Dana Stevens: Every week it has a close-ended legal case. It might be Roy's, it might be Jamie's, it might be the two of them against each other. But, in addition, there is an uber case, like a damages ongoing case for episodes which the big finale has to do with that case. But every week you are going to see more twists and turns in the uber case, which is about Lee Anne Marcus suing the police department for sexual harassment because of the Terry McCandless character. There's all kinds of twists and scandals going on in the police department, going on in the city of Charleston. Why was Roy chosen at this moment to be city attorney? All these things are happening at the same time. You will have your moments of feeling like the bad guy got his comeuppance each week. Roy and Jamie have these other cases that they deal with, but you are also going to have that soap -opera satisfaction of you don't want to miss it, you don't want to miss next week when you see what you find out about a character that you didn't know. And then in terms of if we were renewed, we would continue to do the closed-ended cases and we would also have a new uber case that would still involve our cops, our lawyers. One of the things we've always felt is that this is a multi-franchise show. It's about cops and lawyers and we always say and the linchpin is sex.

Ian Sander: That was going to be my next line.

Dana Stevens: I beat you to it. It is a show like NYPD BLUE, which is about these cops and lawyers and how they interact constantly -- and then there are great guest stars. There is Deborah Monk, Kelly Rutherford...

Question: Why is Lee Anne suing for sexual harassment and wrongful termination rather than rape?

Dana Stevens: She doesn't have enough proof. We talk about it a lot of whether she could charge them with rape. She doesn't have the evidence. In the first two episodes, Jamie and Lee Anne sit together and talk about what is exactly going to be their strategy and what can they win. They search for clues or evidence that could give them the rape charge, but they don't have it.


Anna Wood as Jamie Sawyer and Cam Gigandet as Roy Rayder.
Photo Credit: Jackson Lee Davis/CBS

Question: Cam and Anna, in this series are you finally getting to show everything you know how to do? Does it feel a bit like a graduation for you?

Cam Gigandet: No pressure.

Shawn Hatosy: Get your tweets ready.

Anna Wood: It does. It's been so thrilling to have this amount of work, to have this length in a person's life to tell that story. I, up until this moment, was popping in for a guest star here or there and just doing little fillers and being the guy that tells you this is what happened and just so you know and the audience knows, this is what happened. So it's been really thrilling to dig into a character, figure out how she ticks and then apply that week after week after week.

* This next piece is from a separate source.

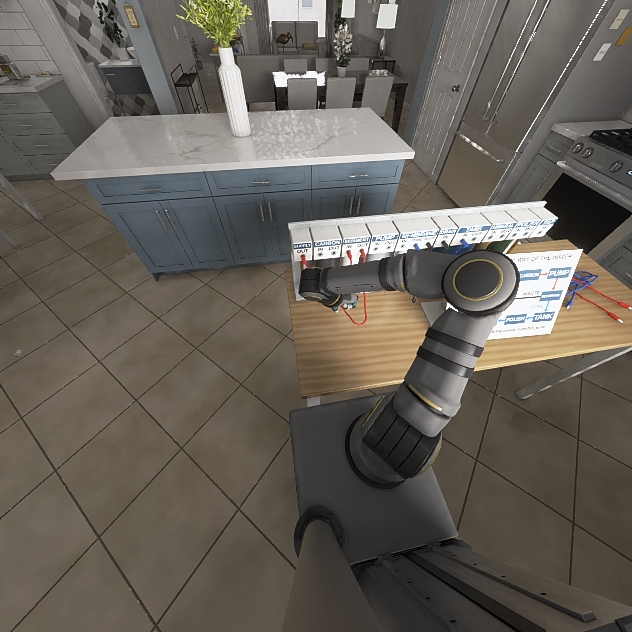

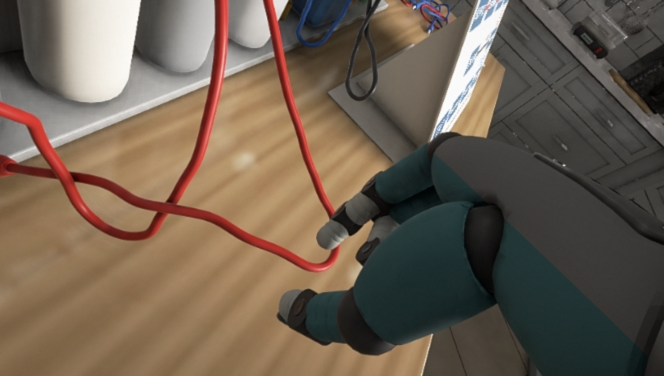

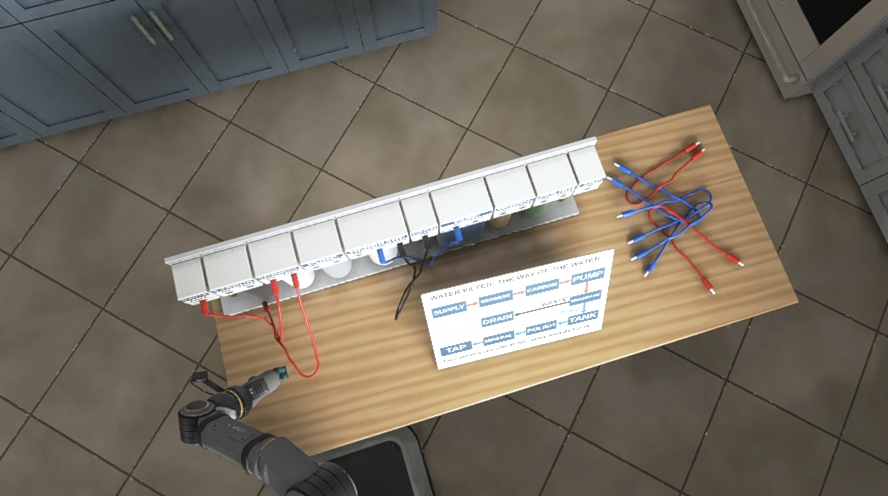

It's like having a relationship. It's been really cool to collaborate with Dana and create this character and to feel like part of a team. It's been a total blessing and it's been absolutely thrilling.

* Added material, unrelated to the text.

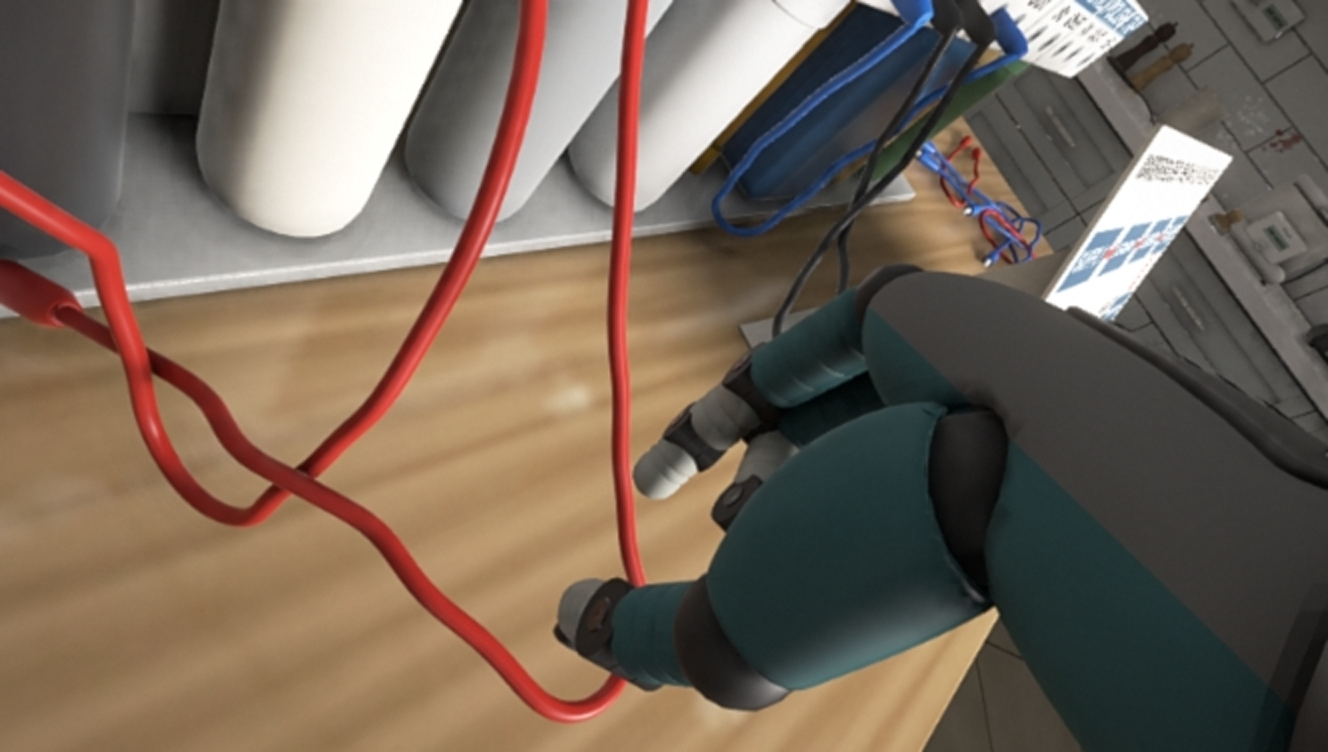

Ian Sander: And you should know we saw, I would say -- and I wouldn't be exaggerating if I said we probably saw 100 different actresses, Dana, would you say?

Dana Stevens: Yes.

Ian Sander: She came in the room and went through the whole process, which you gotta know is not an easy process for actors, and she just won, it man. She just came in the room and owned it. It was just such a pleasure to find someone who did that. Actors are always nervous when they come in. They don't know we want them to be great and she was. When Cam walked in the room he walked out and I think we called CBS and said we got him. We got him and it was fantastic.

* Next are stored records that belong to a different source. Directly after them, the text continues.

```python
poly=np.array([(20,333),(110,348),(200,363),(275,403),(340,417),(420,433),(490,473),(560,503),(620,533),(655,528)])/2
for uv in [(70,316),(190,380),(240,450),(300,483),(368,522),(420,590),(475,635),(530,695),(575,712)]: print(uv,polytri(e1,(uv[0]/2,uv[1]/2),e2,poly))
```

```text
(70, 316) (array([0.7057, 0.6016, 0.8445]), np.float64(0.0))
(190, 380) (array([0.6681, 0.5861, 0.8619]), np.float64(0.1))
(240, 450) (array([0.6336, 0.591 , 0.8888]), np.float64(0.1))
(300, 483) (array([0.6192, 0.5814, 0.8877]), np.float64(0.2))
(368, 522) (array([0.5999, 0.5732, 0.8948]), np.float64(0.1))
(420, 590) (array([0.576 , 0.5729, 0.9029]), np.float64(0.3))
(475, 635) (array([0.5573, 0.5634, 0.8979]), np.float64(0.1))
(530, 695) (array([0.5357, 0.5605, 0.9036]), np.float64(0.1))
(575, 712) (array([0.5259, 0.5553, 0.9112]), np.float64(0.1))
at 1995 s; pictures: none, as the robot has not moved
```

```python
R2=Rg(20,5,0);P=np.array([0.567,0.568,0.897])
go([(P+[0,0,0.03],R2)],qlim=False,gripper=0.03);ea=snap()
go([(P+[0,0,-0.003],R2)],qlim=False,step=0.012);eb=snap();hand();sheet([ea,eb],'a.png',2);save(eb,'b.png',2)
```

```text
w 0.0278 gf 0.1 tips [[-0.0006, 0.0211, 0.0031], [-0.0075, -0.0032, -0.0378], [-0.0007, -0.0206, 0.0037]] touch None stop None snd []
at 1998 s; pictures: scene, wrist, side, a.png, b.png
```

Cam Gigandet: It's true. And then there's also -- I mean working in television is such a different set of skills that you need and it's such a different way of storytelling. And us as actors, that is something that we strive for in terms of finding new ways to challenge us, new things that excite us and push us so we can keep striving to find out more about ourselves and pushing the limits and getting hot and steamy, hot and steamy, hot and steamy, hot and steamy, reckless, hot and steamy.


 

RECKLESS premieres on Sunday, June 29, 2014 at 9pm ET/PT on CBS.